Como diz o insuspeito ex-diretor da PUC-Rio, Marcio Garcia:
“Conclui-se que, além do risco cambial, importante em economias desenvolvidas, o risco Brasil é muito relevante para a determinação das taxas de juros domésticas. Ambos os riscos têm causas comuns. Ou seja, ao se atacarem tais causas, a redução dos juros domésticos pode ser substancial, pois reduzir-se-ão, simultaneamente, tanto o risco Brasil como o risco Cambial.” (Garcia, 2001)
Ora, o risco-Brasil oscilou entre 8% e 24% ao ano no segundo governo Fernando Henrique. Atualmente, está a menos de 1,5%. Antes, havia um forte risco de desvalorização. Hoje, o risco é de valorização. Dessa forma, os juros nominais no Brasil, deveria estar em menos do que 6,5% ao ano. &Assim, com a taxa de juros compatível com o risco de desvalorização, não haveria mais custo para o Banco Central acumular reservas, uma vez que essas reservas são remuneradas pelas taxas de juros internacionais.
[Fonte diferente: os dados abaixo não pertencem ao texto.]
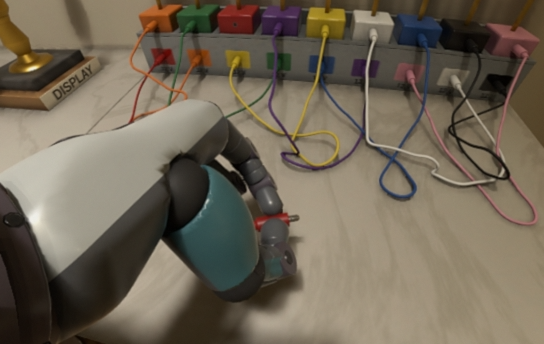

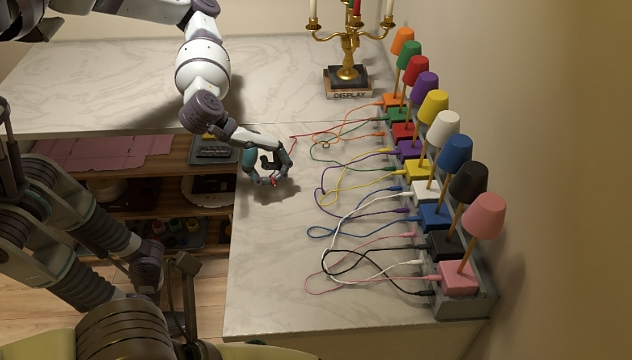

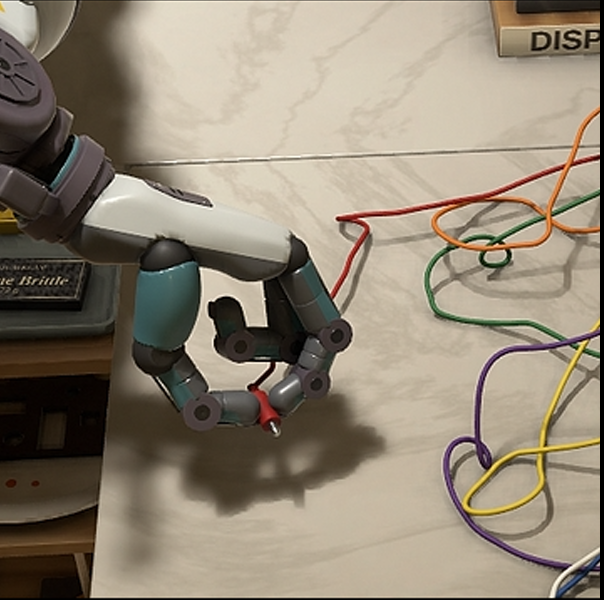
Não é a toa que, como disse Sarkozy (apesar de minhas enormes divergências com ele, devo admitir que ele está coberto de razão): “Todos os grandes países do mundo procuram desvalorizar suas moedas. Por que não podemos fazer o que fazem os americanos, os chineses, os japoneses?”.
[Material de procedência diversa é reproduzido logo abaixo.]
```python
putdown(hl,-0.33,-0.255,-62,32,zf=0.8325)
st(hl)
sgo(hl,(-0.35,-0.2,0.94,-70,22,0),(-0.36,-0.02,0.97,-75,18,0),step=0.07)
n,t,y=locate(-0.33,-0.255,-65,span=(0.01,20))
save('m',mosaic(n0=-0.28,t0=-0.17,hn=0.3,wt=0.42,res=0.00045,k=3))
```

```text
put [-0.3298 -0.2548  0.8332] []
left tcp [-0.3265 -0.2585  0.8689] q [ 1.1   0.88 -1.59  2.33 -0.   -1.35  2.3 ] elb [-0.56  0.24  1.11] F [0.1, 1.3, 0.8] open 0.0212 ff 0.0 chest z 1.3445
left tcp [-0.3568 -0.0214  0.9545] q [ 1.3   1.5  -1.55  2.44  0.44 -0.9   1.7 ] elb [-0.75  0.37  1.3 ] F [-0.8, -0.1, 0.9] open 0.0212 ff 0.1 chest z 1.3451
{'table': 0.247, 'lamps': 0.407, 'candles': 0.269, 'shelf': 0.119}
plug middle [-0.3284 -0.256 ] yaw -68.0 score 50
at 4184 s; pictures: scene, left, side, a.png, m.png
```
Isso ocorre, porque apesar da valorização propiciar no curto prazo a farra da classe média para viajar ao exterior e comprar bens de luxo importados e pressionar os preços do alimento; no médio prazo, uma valorização tão grande é nefasta para o país. Muitas indústrias quebram, destruindo capacidade produtiva e empregos. O país fica fora dos ciclos de investimentos mundiais. Em um mundo muito competitivo, qualquer diferença de custos é decisiva. E, a diferença do dólar valer mais de 3 pesos na Argentina e 1,9 reais no Brasil é bastante elevada. Muitas indústrias preferirão produzir no Vietnã, na China, ou mesmo na Argentina, com prejuízo para o emprego e a arrecadação de impostos. A destruição de cadeias produtivas reduz a competitividade sistêmica do país. O fato que o país produz de tudo é fundamental para a competitividade e a capacidade de inovação da China, pois fica fácil a interlocução com fornecedores ou clientes para o desenvolvimento de produtos e processos inovadores. Além disso, o custo de comprar insumos diminui bastante, ao mesmo tempo, que é mais fácil encontrar compradores para seus bens.
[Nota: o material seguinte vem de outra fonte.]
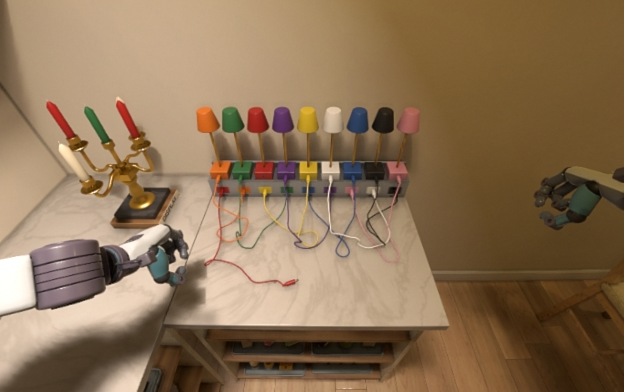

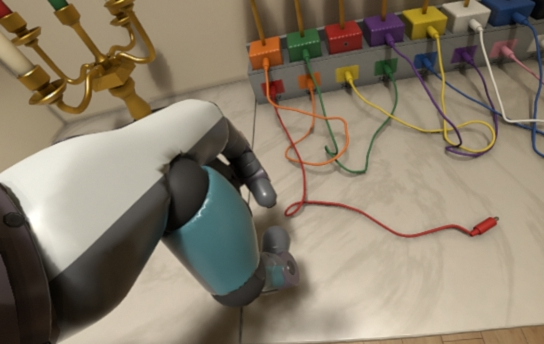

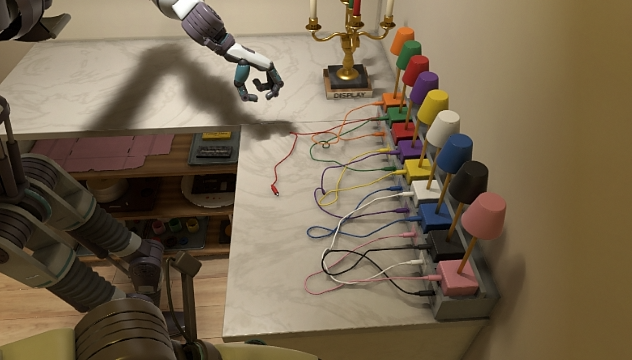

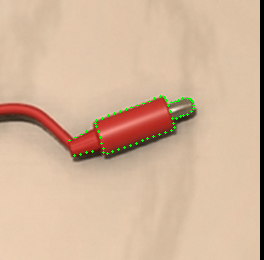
Mas, apesar das enormes resistências do governo brasileiro, a situação parece ter chegado a um ponto que mais cedo ou mais tarde isso terá que ser revertida. É incrível que até agora as indústrias não tenham se deslocado em massa para a Argentina, visto que os preços da mão-de-obra, da energia e das tarifas públicas estão bem mais baixas.
O principal motivo para isso é que a Argentina ainda não conta com um banco de desenvolvimento, como o BNDES, que financie o investimento a taxa de juros baixa e com prazos longos. Mas, Kirchner, no âmbito de um projeto de desenvolvimentista, já está agindo para construí-lo. Como o Brasil e a Argentina se constitui um mesmo mercado comum, quando houver financiamento para empresas brasileiras construírem plantas produtivas ou transferirem suas máquinas para lá, o banco central mais cedo ou mais tarde terá que ser posto contra a parede. Por isso, a construção de uma política de desenvolvimento no Brasil depende mais do que nunca do sucesso da política desenvolvimentista da Argentina. Se o Brasil ainda for uma nação, mais cedo ou mais tarde, a realidade do crescimento elevado de nossos vizinhos e os prejuízos para a nossa indústria terão que se impor na política econômica brasileira.